Wird sich im Bundestag ein Viertel der Abgeordneten finden, um den Einfluss der Länder auf das ZDF per Normenkontrollklage in Karlsruhe anzugreifen? Das erscheint knapp vier Monate, nachdem eine Unions-Front um Roland Koch im Verwaltungsrat Chefredakteur Nikolaus Brender abgesetzt hat, gar nicht mehr so unwahrscheinlich.

Zwölf Stimmen fehlen
Vor sechs Wochen hatte die ehemalige ZDF-Redakteurin Tabea Rößner, inzwischen medienpolitische Sprecherin der Grünen im Bundestag, einen Antrags-Entwurf vorgelegt. Autor ist der im Dualen System erfahrenen Mainzer Medienrechtler Dieter Dörr. Die Fraktion der Links-Partei hatte sich der Grünen-Initiative schon im letzten Dezember angeschlossen. Für eine Normenkontrollklage fehlen also noch zwölf Stimmen im Bundestag.

"Offenbar haben sich inzwischen mehrere Abgeordnete aus SPD und weiteren Parteien das nötige Formular besorgt, um die Normenkontrollklage zu unterstützen", kolportiert nun die Süddeutsche Zeitung. Damit würde der Reförmchen-Vorschlag des Sozialdemokraten Kurt Beck, Ministerpräsident von Rheinland-Pfalz und Vorsitzender der Rundfunkkomission der Länder, ins Leere laufen.

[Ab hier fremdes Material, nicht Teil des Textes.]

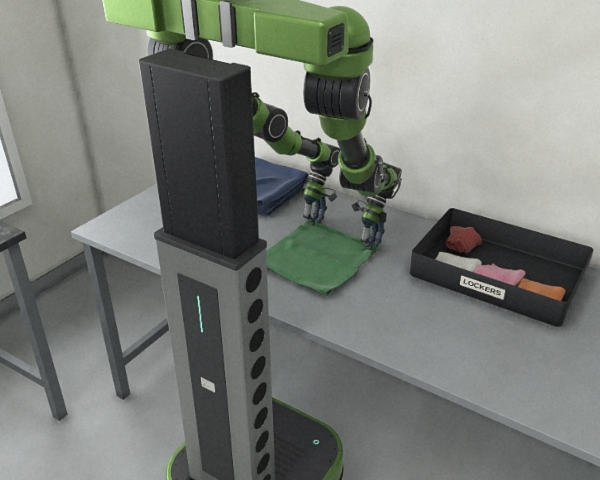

"Für den Gesetzesvorstoß wäre Einstimmigkeit nötig - also auch Konsens zwischen Beck, dem Vorsitzenden des ZDF-Verwaltungsrats, und Kontrahent Koch", schreibt die Süddeutsche. Unmöglich ist das trotz aller politischer Gegnerschaft allerdings nicht. Denn "rote" und "schwarze" Länderpolitiker eint die Furcht davor, sich "ihren" ZDF-Staatsvertrag vom Bundesverfassungsgericht auseinandernehmen zu lassen - und dies ausgerechnet auf bundespolitische Initiative hin.

Gretchen-Frage
Die Gretchen-Frage lautet also für Beck, Koch und Konsorten: Wie weit wollen wir selbst unseren eigenen Einfluss beschneiden, bevor es jemand anders tut? Ganz schön vertrackt. In solchen Fällen gibt man Gutachten in Auftrag. Doch sind die Experten selbst uneins in der Bewertung, wie weit der Einfluss der Politiker in den Gremien tatsächlich reicht.

Während Dörr 50 der 77 Fernsehräte der "staatlichen Sphäre" zuordnet, kamen laut SZ zwei von drei beauftragten Gutachtern - der Leipziger Staatsrechtler Christoph Degenhart und der Mainzer Medienrechtler Reinhart Ricker - zu dem Ergebnis, das zulässige Maß staatlicher Repräsentanz im Fernseh- und Verwaltungsrat sei nicht überschritten. Der Kölner Medienrechtler Karl-Eberhard Hain wiederum erkannte einen "dysfunktional hohen Einfluss".

Und nun? Am 25. März bittet Kurt Beck turnusgemäß zur Konferenz der Länder-Ministerpräsidenten in die Berliner Landesvertretung von Rheinland-Pfalz. Dann wird man sehen, ob die Rundfunkpolitiker die komplizierte Gemengelage noch in einen Sieg in letzter Sekunde ummodeln können. Die Lösung sollte aber nicht zu billig sein. Sonst könnten sich doch noch zwölf um die Staatsferne beim ZDF besorgte SPD-Parlamentarier finden, die mitziehen wollen nach Karlsruhe.